Maximise your Retirement Income

• Research from the Association of British Insurers and The Annuity Bureau suggests that 60 per cent of customers would do better if they searched the open market for their annuity rather than staying with their existing provider.

• The difference between annuities could be worth as much as 25 per cent of your income each year of your retirement. Despite this, many people do not plan or take advice on their annuity purchase and so lose money.

• Make sure you search for the best option and gain independent advice to maximise your retirement income.

• For some, releasing cash locked up in their home via an equity release loan can help fund their retirement needs.
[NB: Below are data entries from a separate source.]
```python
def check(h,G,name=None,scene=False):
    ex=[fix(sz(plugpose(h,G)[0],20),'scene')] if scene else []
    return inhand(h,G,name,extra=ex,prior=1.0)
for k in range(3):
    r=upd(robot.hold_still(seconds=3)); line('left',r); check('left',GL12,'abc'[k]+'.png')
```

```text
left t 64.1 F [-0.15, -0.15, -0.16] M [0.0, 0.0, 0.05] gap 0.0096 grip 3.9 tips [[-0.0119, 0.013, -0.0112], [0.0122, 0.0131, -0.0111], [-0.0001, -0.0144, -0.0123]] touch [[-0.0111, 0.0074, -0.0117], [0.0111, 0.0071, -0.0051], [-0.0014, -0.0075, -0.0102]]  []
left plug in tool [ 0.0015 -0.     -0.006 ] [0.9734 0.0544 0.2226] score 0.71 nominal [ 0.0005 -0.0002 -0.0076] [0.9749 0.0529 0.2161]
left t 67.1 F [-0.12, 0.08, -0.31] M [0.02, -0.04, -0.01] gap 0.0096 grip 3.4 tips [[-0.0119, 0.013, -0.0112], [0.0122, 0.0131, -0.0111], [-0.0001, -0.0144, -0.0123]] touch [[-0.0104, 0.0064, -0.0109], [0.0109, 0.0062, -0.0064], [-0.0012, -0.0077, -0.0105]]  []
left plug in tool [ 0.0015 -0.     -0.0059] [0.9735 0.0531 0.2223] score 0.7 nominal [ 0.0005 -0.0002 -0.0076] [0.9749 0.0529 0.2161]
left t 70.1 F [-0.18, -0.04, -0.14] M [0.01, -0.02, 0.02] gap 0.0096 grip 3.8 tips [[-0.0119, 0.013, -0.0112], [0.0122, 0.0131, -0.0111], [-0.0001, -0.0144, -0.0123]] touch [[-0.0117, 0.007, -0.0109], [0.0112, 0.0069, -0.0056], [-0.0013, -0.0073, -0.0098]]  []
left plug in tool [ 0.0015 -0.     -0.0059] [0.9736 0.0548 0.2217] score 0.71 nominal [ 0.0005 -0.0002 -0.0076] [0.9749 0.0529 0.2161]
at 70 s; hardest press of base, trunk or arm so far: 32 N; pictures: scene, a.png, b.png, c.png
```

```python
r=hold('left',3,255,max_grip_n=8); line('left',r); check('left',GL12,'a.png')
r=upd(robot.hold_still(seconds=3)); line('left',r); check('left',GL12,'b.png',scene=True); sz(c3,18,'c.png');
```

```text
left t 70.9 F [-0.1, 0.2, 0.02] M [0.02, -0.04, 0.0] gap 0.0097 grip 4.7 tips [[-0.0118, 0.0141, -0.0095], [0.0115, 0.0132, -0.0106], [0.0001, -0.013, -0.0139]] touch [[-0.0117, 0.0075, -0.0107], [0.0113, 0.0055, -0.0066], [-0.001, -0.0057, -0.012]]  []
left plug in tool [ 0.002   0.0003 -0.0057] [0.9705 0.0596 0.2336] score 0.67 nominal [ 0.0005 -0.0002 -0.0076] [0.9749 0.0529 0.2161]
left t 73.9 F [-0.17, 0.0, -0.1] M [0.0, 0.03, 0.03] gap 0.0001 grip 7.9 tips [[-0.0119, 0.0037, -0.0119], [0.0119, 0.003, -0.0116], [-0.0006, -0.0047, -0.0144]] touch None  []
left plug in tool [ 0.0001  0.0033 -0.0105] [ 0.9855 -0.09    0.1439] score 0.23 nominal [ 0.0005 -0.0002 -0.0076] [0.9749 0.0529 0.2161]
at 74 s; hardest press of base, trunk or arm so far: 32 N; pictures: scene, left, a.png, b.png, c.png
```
An equity release loan still gives you the right to live in your own home and enables you to leave an inheritance for your family.

Keep your Private Medical Insurance costs down

• If you receive private medical insurance as a company benefit, you need to speak to the insurer prior to retiring so that you can continue your contributions.

• If you break your contributions, your payments will be re-assessed and you are likely to have to pay more due to your age, or reduce your level of cover.

Maximise Share Options

• You may have to exercise any company share options before or soon after you retire.

• You need to check the options carefully otherwise you could risk losing some or all of your options.

Take all of your Benefits

• Winter fuel payments of £200 are payable to most people aged 60 and over (£300 for those over 80).

• Prescriptions and sight tests are also free to people aged over 60.

• Nearly half of all pensioners are entitled to Pension Credit but many people are not claiming.

• Those receiving the ‘guarantee’ part of pension credit can also receive help with their council tax and housing benefit.

Maximise your State Pension

• If you have had breaks from employment you need to obtain a state pension projection from the Department for Work and Pensions to check whether you are going to receive the full basic state pension.

• It costs from as little as around £7 a week to buy back your full entitlement and for the vast majority of people (except those on very low incomes) it is a very good deal.

• Men need to have made NI contributions for 44 years and women 39 years to receive the full pension of £84.25 per week. After 2010, it is expected that the number of qualifying years will be reduced to 30 years.

Ensure you can provide the help and care needed by your family

• Consider setting up an enduring power of attorney if you have an elderly relative who could suffer any form of mental incapacity at some point in the future.

• Many people assume that when their parents or partners become mentally incapacitated that they will be able to act on their behalf. This is not the case, and without an enduring power of attorney you are likely to have to go through the Court of Protection which can be both upsetting and time consuming.

• Remember you cannot set up an enduring power of attorney after the individual concerned becomes mentally incapacitated.

Maximise what you leave to your family

• Two thirds of people in England and Wales never make a Will as they wrongly assume that their partners will automatically inherit everything which is not always the case.

• With the increase in property prices many estates are now above the inheritance tax threshold of £285,000 – and anything above this limit is taxed at 40 per cent.

• By taking advice on how to structure a Will you can significantly reduce the amount of inheritance tax paid.